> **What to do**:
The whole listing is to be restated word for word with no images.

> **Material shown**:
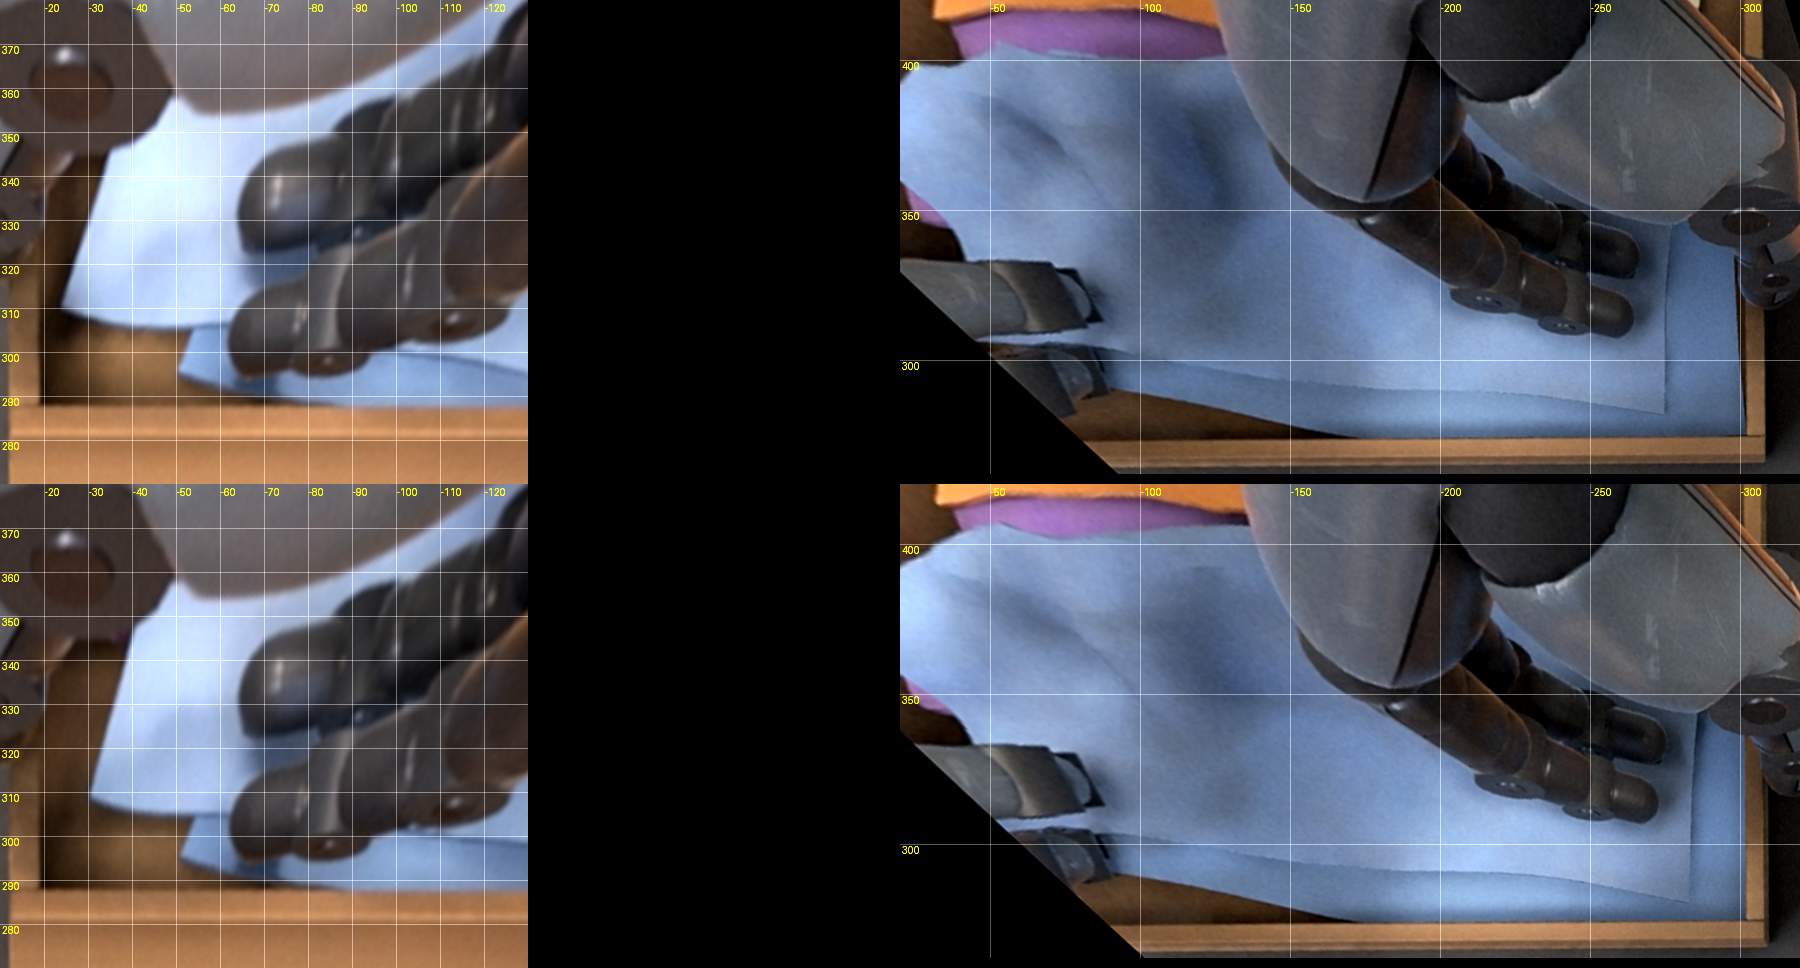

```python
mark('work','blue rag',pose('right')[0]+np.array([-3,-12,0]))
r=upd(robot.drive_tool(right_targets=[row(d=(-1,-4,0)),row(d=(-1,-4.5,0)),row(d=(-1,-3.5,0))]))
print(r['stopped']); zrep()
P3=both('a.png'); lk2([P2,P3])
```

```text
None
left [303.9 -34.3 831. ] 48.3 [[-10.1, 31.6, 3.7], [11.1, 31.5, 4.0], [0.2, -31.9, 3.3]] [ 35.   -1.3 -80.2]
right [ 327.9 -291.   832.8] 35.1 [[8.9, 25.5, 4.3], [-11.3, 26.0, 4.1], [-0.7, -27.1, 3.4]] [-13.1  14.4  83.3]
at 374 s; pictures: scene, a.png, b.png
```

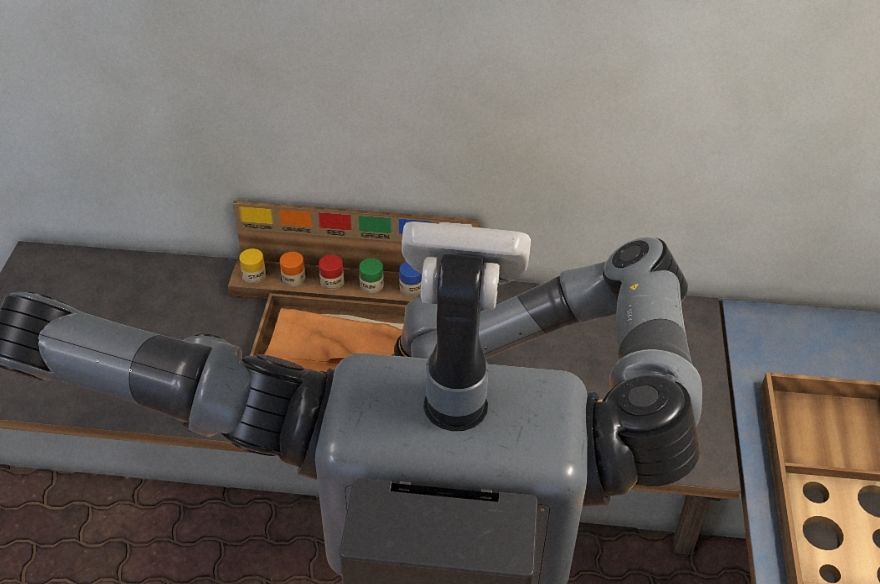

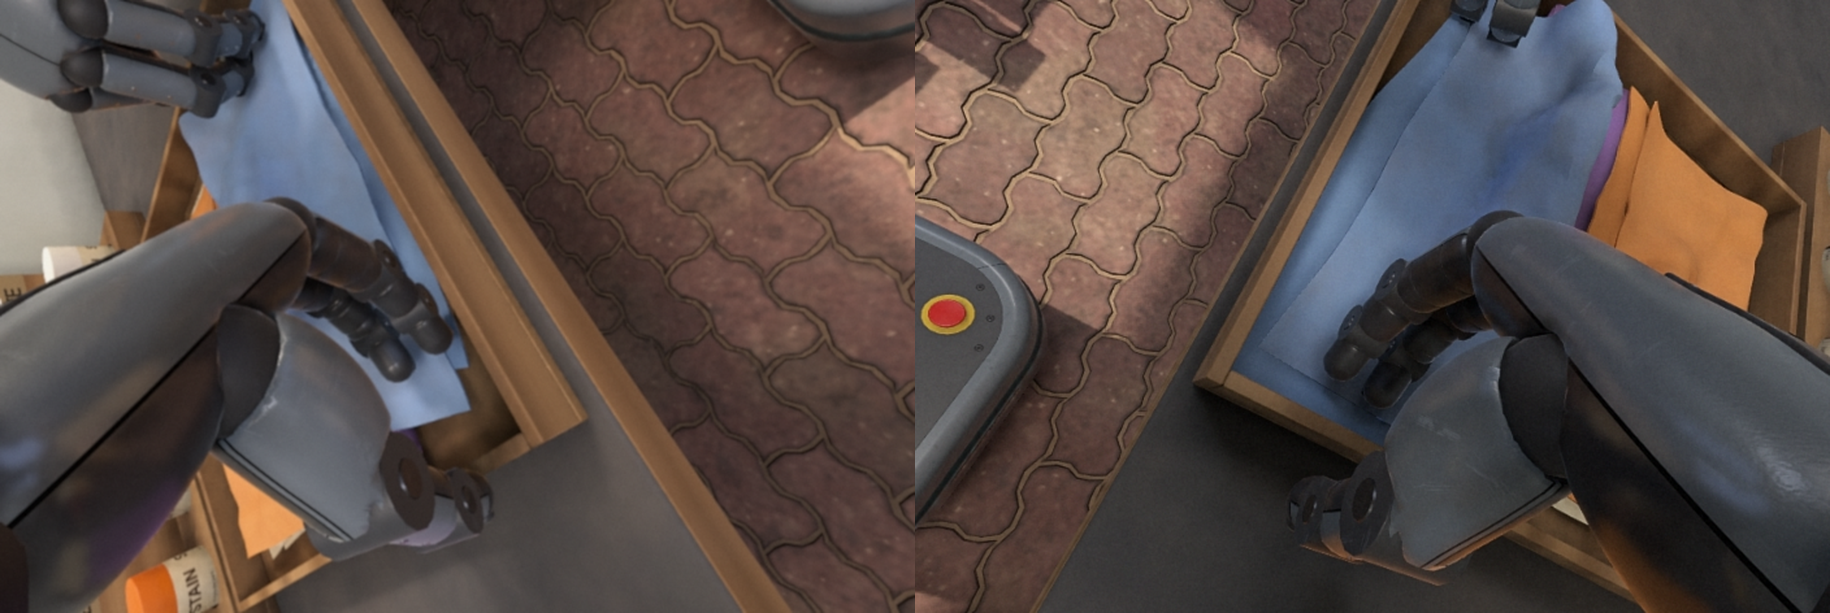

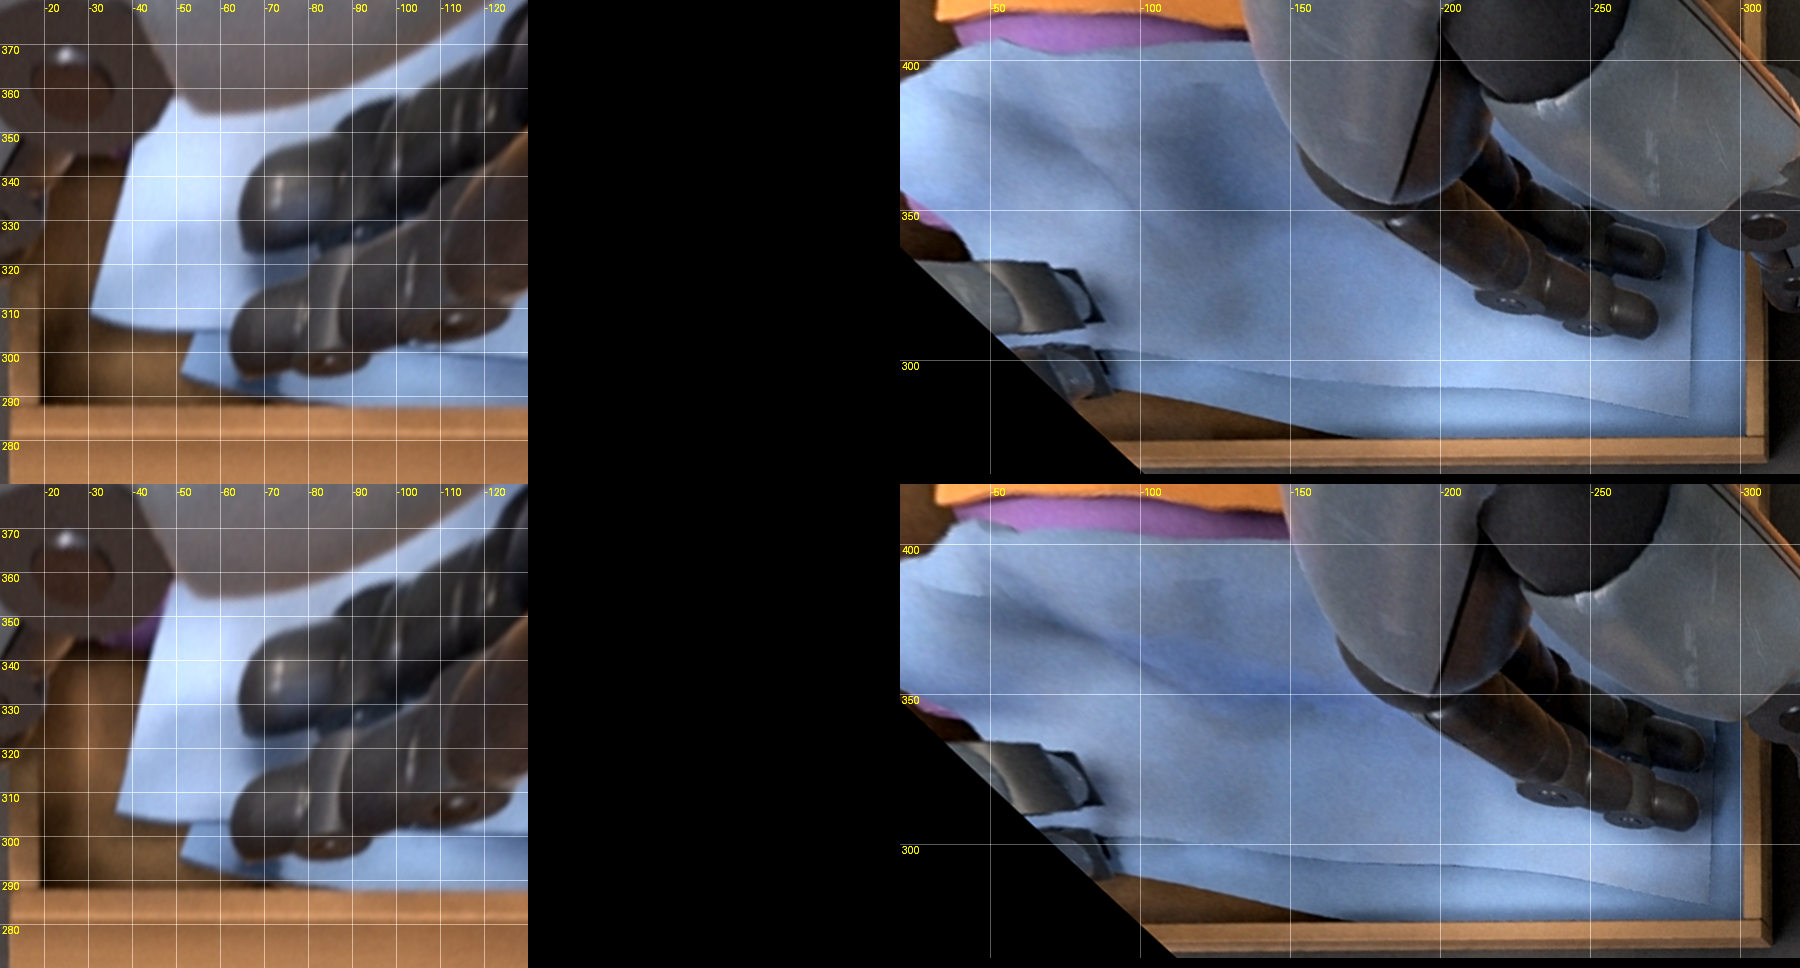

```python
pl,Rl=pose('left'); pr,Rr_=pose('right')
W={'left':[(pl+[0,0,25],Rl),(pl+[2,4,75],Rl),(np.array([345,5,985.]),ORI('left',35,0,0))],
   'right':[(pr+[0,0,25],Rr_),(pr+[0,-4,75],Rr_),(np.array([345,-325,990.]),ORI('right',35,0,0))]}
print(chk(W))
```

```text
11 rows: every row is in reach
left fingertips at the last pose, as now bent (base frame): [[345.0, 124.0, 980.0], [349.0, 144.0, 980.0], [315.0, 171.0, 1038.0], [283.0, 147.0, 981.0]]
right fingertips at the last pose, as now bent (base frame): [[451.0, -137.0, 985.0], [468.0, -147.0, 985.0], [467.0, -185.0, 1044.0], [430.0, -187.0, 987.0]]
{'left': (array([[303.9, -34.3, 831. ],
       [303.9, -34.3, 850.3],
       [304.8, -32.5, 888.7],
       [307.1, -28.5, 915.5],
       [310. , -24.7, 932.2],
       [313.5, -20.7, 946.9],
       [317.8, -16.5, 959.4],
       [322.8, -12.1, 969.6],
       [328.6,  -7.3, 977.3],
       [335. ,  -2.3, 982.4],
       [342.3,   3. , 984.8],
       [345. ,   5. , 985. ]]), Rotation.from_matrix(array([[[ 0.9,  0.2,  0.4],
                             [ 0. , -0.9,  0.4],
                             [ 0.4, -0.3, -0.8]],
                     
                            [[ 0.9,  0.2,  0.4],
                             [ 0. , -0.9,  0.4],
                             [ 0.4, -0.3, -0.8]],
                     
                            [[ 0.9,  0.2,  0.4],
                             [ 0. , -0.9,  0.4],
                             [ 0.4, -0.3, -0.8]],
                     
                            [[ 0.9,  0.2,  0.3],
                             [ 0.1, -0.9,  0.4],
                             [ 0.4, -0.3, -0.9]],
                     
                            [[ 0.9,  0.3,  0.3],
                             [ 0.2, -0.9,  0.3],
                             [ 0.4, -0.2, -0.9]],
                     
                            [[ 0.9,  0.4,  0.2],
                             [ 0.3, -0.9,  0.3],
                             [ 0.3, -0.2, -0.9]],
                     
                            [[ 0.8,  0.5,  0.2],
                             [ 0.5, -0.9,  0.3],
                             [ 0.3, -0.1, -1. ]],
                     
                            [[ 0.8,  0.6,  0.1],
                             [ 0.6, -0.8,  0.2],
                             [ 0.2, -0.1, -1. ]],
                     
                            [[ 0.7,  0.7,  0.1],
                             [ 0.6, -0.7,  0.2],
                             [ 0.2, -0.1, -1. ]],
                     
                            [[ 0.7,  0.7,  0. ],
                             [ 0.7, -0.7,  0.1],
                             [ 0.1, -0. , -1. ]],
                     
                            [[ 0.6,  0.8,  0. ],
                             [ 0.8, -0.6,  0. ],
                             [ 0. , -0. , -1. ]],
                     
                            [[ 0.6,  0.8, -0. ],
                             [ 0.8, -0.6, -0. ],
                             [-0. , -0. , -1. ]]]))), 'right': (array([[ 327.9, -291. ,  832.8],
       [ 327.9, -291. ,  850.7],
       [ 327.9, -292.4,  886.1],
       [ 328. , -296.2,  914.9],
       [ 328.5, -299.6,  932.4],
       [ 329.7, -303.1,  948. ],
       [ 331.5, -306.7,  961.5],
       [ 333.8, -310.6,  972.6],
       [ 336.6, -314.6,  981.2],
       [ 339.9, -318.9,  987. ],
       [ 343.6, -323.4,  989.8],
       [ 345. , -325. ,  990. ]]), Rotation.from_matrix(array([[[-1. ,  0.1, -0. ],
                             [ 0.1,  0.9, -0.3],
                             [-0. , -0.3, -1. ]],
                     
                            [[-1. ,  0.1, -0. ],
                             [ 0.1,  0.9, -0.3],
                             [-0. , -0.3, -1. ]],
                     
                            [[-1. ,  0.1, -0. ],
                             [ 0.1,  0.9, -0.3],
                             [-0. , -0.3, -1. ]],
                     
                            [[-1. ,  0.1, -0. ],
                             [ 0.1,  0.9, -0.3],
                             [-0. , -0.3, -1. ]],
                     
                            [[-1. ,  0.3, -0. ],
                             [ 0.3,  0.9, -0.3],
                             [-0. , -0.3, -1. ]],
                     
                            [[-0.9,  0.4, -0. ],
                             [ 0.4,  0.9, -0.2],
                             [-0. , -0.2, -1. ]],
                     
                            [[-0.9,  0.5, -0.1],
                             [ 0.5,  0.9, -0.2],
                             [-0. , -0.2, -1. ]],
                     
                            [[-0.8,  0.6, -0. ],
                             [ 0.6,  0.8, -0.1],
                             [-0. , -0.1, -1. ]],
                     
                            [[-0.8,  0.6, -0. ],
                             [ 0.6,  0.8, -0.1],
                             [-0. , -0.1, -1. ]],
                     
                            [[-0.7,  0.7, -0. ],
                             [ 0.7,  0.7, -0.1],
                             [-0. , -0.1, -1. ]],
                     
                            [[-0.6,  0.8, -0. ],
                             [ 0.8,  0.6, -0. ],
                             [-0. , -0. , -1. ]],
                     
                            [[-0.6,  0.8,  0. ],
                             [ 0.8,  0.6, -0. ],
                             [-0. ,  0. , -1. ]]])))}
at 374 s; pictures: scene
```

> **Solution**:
```python
mark('work','blue rag',pose('right')[0]+np.array([-3,-12,0]))
r=upd(robot.drive_tool(right_targets=[row(d=(-1,-4,0)),row(d=(-1,-4.5,0)),row(d=(-1,-3.5,0))]))
print(r['stopped']); zrep()
P3=both('a.png'); lk2([P2,P3])
```

```text
None
left [303.9 -34.3 831. ] 48.3 [[-10.1, 31.6, 3.7], [11.1, 31.5, 4.0], [0.2, -31.9, 3.3]] [ 35.   -1.3 -80.2]
right [ 327.9 -291.   832.8] 35.1 [[8.9, 25.5, 4.3], [-11.3, 26.0, 4.1], [-0.7, -27.1, 3.4]] [-13.1  14.4  83.3]
at 374 s; pictures: scene, a.png, b.png
```




```python
pl,Rl=pose('left'); pr,Rr_=pose('right')
W={'left':[(pl+[0,0,25],Rl),(pl+[2,4,75],Rl),(np.array([345,5,985.]),ORI('left',35,0,0))],
   'right':[(pr+[0,0,25],Rr_),(pr+[0,-4,75],Rr_),(np.array([345,-325,990.]),ORI('right',35,0,0))]}
print(chk(W))
```

```text
11 rows: every row is in reach
left fingertips at the last pose, as now bent (base frame): [[345.0, 124.0, 980.0], [349.0, 144.0, 980.0], [315.0, 171.0, 1038.0], [283.0, 147.0, 981.0]]
right fingertips at the last pose, as now bent (base frame): [[451.0, -137.0, 985.0], [468.0, -147.0, 985.0], [467.0, -185.0, 1044.0], [430.0, -187.0, 987.0]]
{'left': (array([[303.9, -34.3, 831. ],
       [303.9, -34.3, 850.3],
       [304.8, -32.5, 888.7],
       [307.1, -28.5, 915.5],
       [310. , -24.7, 932.2],
       [313.5, -20.7, 946.9],
       [317.8, -16.5, 959.4],
       [322.8, -12.1, 969.6],
       [328.6,  -7.3, 977.3],
       [335. ,  -2.3, 982.4],
       [342.3,   3. , 984.8],
       [345. ,   5. , 985. ]]), Rotation.from_matrix(array([[[ 0.9,  0.2,  0.4],
                             [ 0. , -0.9,  0.4],
                             [ 0.4, -0.3, -0.8]],
                     
                            [[ 0.9,  0.2,  0.4],
                             [ 0. , -0.9,  0.4],
                             [ 0.4, -0.3, -0.8]],
                     
                            [[ 0.9,  0.2,  0.4],
                             [ 0. , -0.9,  0.4],
                             [ 0.4, -0.3, -0.8]],
                     
                            [[ 0.9,  0.2,  0.3],
                             [ 0.1, -0.9,  0.4],
                             [ 0.4, -0.3, -0.9]],
                     
                            [[ 0.9,  0.3,  0.3],
                             [ 0.2, -0.9,  0.3],
                             [ 0.4, -0.2, -0.9]],
                     
                            [[ 0.9,  0.4,  0.2],
                             [ 0.3, -0.9,  0.3],
                             [ 0.3, -0.2, -0.9]],
                     
                            [[ 0.8,  0.5,  0.2],
                             [ 0.5, -0.9,  0.3],
                             [ 0.3, -0.1, -1. ]],
                     
                            [[ 0.8,  0.6,  0.1],
                             [ 0.6, -0.8,  0.2],
                             [ 0.2, -0.1, -1. ]],
                     
                            [[ 0.7,  0.7,  0.1],
                             [ 0.6, -0.7,  0.2],
                             [ 0.2, -0.1, -1. ]],
                     
                            [[ 0.7,  0.7,  0. ],
                             [ 0.7, -0.7,  0.1],
                             [ 0.1, -0. , -1. ]],
                     
                            [[ 0.6,  0.8,  0. ],
                             [ 0.8, -0.6,  0. ],
                             [ 0. , -0. , -1. ]],
                     
                            [[ 0.6,  0.8, -0. ],
                             [ 0.8, -0.6, -0. ],
                             [-0. , -0. , -1. ]]]))), 'right': (array([[ 327.9, -291. ,  832.8],
       [ 327.9, -291. ,  850.7],
       [ 327.9, -292.4,  886.1],
       [ 328. , -296.2,  914.9],
       [ 328.5, -299.6,  932.4],
       [ 329.7, -303.1,  948. ],
       [ 331.5, -306.7,  961.5],
       [ 333.8, -310.6,  972.6],
       [ 336.6, -314.6,  981.2],
       [ 339.9, -318.9,  987. ],
       [ 343.6, -323.4,  989.8],
       [ 345. , -325. ,  990. ]]), Rotation.from_matrix(array([[[-1. ,  0.1, -0. ],
                             [ 0.1,  0.9, -0.3],
                             [-0. , -0.3, -1. ]],
                     
                            [[-1. ,  0.1, -0. ],
                             [ 0.1,  0.9, -0.3],
                             [-0. , -0.3, -1. ]],
                     
                            [[-1. ,  0.1, -0. ],
                             [ 0.1,  0.9, -0.3],
                             [-0. , -0.3, -1. ]],
                     
                            [[-1. ,  0.1, -0. ],
                             [ 0.1,  0.9, -0.3],
                             [-0. , -0.3, -1. ]],
                     
                            [[-1. ,  0.3, -0. ],
                             [ 0.3,  0.9, -0.3],
                             [-0. , -0.3, -1. ]],
                     
                            [[-0.9,  0.4, -0. ],
                             [ 0.4,  0.9, -0.2],
                             [-0. , -0.2, -1. ]],
                     
                            [[-0.9,  0.5, -0.1],
                             [ 0.5,  0.9, -0.2],
                             [-0. , -0.2, -1. ]],
                     
                            [[-0.8,  0.6, -0. ],
                             [ 0.6,  0.8, -0.1],
                             [-0. , -0.1, -1. ]],
                     
                            [[-0.8,  0.6, -0. ],
                             [ 0.6,  0.8, -0.1],
                             [-0. , -0.1, -1. ]],
                     
                            [[-0.7,  0.7, -0. ],
                             [ 0.7,  0.7, -0.1],
                             [-0. , -0.1, -1. ]],
                     
                            [[-0.6,  0.8, -0. ],
                             [ 0.8,  0.6, -0. ],
                             [-0. , -0. , -1. ]],
                     
                            [[-0.6,  0.8,  0. ],
                             [ 0.8,  0.6, -0. ],
                             [-0. ,  0. , -1. ]]])))}
at 374 s; pictures: scene
```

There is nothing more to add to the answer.